I spent my day immersed on land reform policy matters, but couldn’t go to bed without saying a few words about South Africa’s summer grains and oilseeds for 2018/19 production prospects.
Today we received important data from the national Crop Estimate Committee outlining the preliminary planting estimates for 2018/19 production season for all summer grains and oilseeds – white maize, yellow maize, sunflower seed, soybeans, groundnuts, sorghum and dry beans.
But the key focus in the market was mainly on maize – South Africa’s staple crop. The preliminary planting data showed that South Africa’s area planted to maize is 2.3 million hectares. About 1.3 million hectares is white maize, with 1.0 million hectares being yellow maize. This came as a surprise as we, at the Agricultural Business Chamber of South Africa (Agbiz), had a projection of 1.98 million hectares. I suspect that the late plantings might have been more than anticipated following early January rainfall.

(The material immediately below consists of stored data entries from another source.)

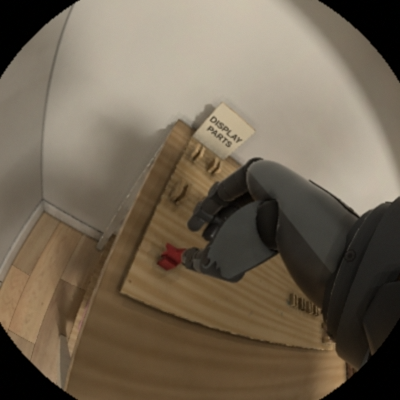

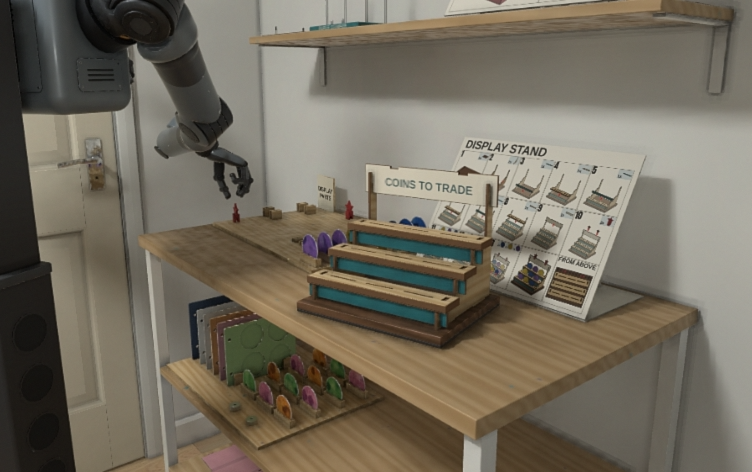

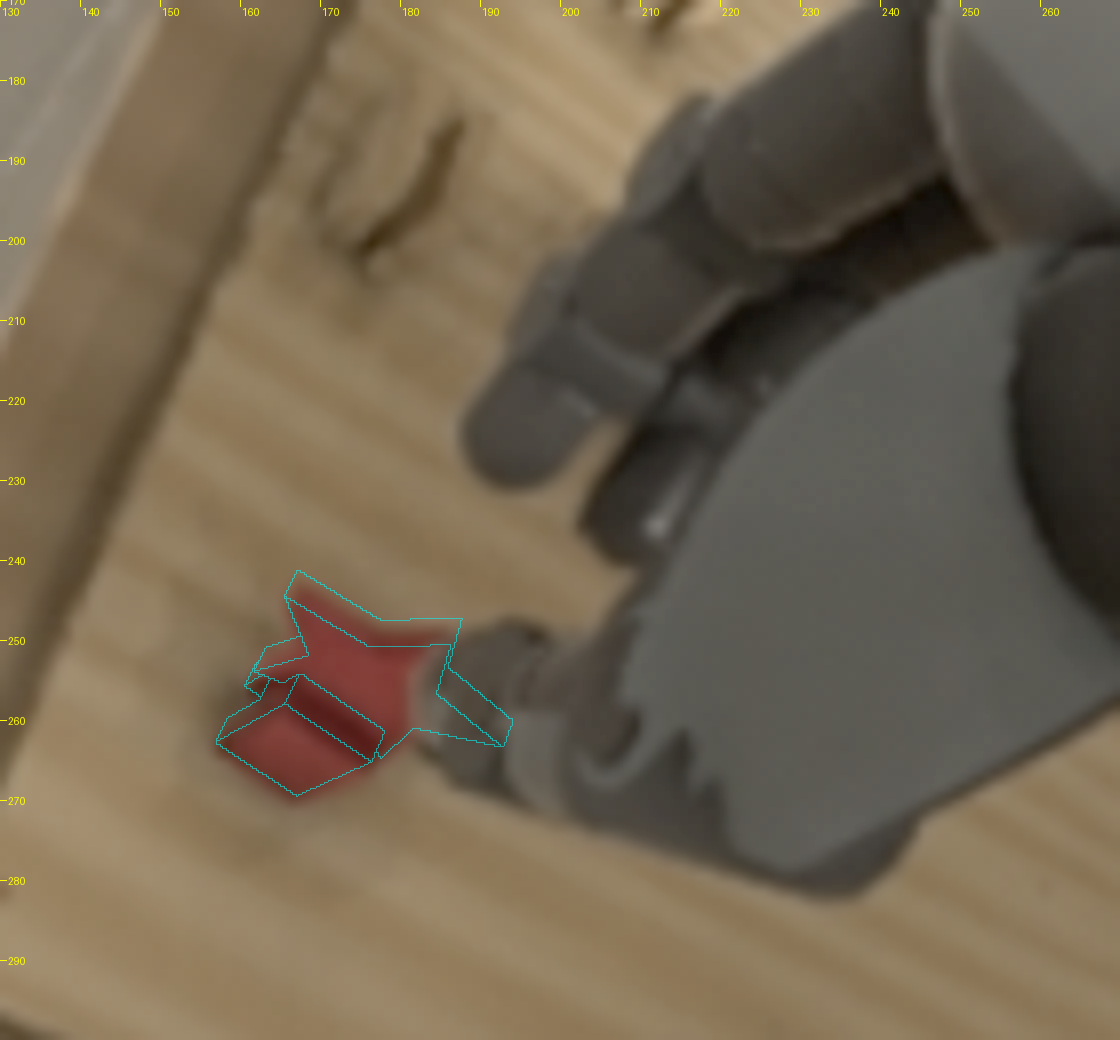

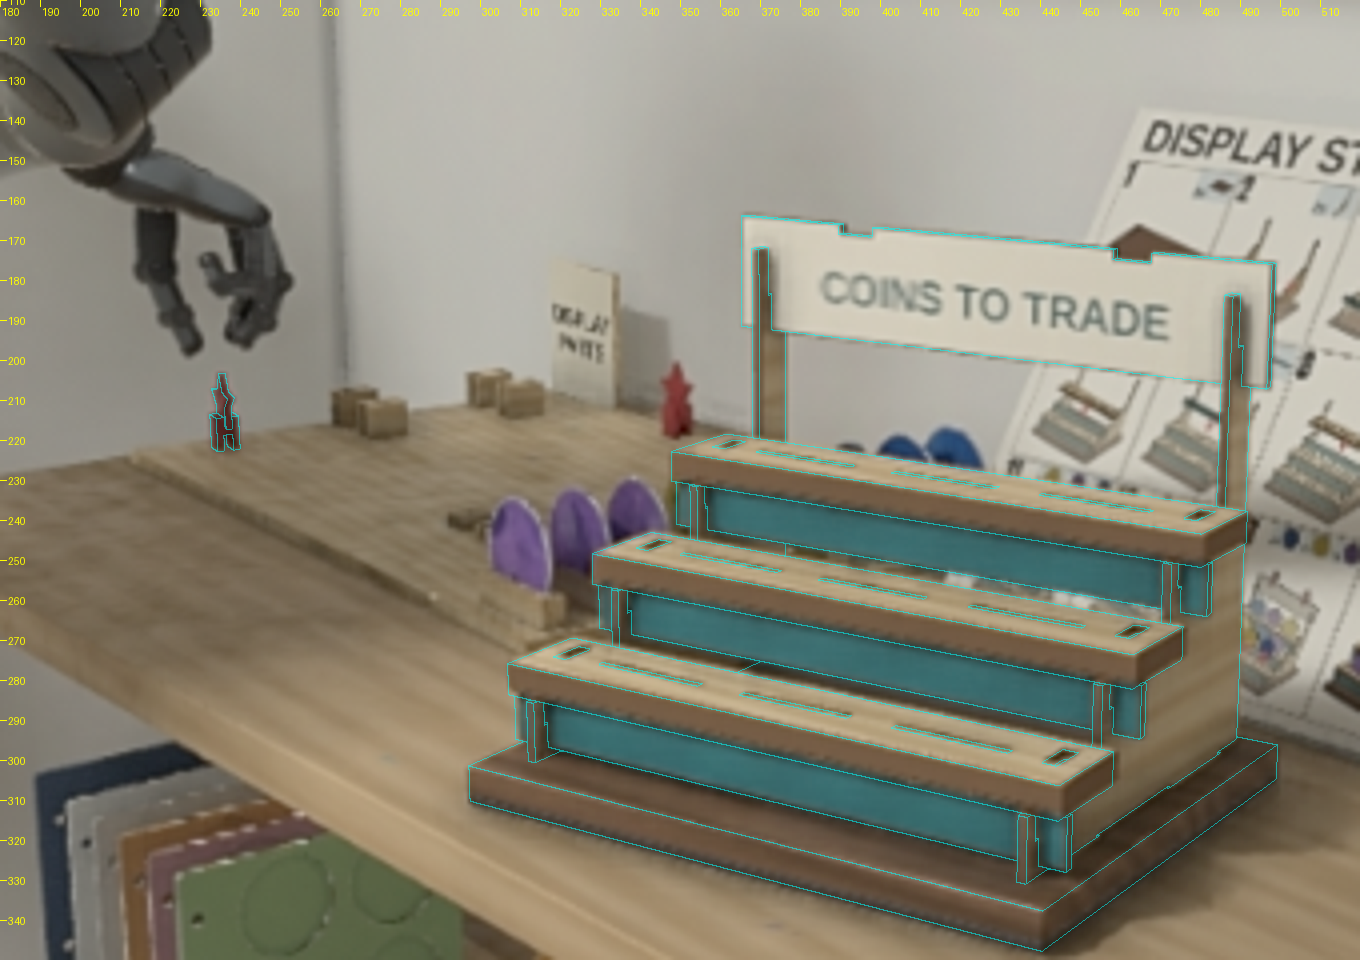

Although this is a welcome development, it is important to stress that these are initial estimates; there could be a revision next month and our view still leans towards a possible downward adjustment.
The important question at the moment is, what size of maize crop will South Africa have in the 2018/19 production season? The estimates in the market currently vary between 10.4 and 12.0 million tonnes, which is plausible if one assumes the aforementioned area and average yields, although that is dependent on good rainfall which is still proving to be a challenge at the present moment in the western areas of the South African maize belt.
Given that South Africa’s maize consumption is about 10.8 million tonnes a year, a harvest of at least 10.4 million tonnes or even as low as 8.0 million tonnes would still ensure sufficient supplies for the country, as there could be fairly large stocks of about 3.4 million tonnes at the beginning of the 2019/20 marketing year in May 2019. This is under the assumption that there could be minimal exports, which is yet to be seen as our neighbouring countries could experience a shortage.
Essentially, today’s data does not change our food inflation outlook of a possible moderate uptick this year to an average of 5% despite the recent increase in maize prices. Here is a note for more information on South Africa’s food inflation outlook.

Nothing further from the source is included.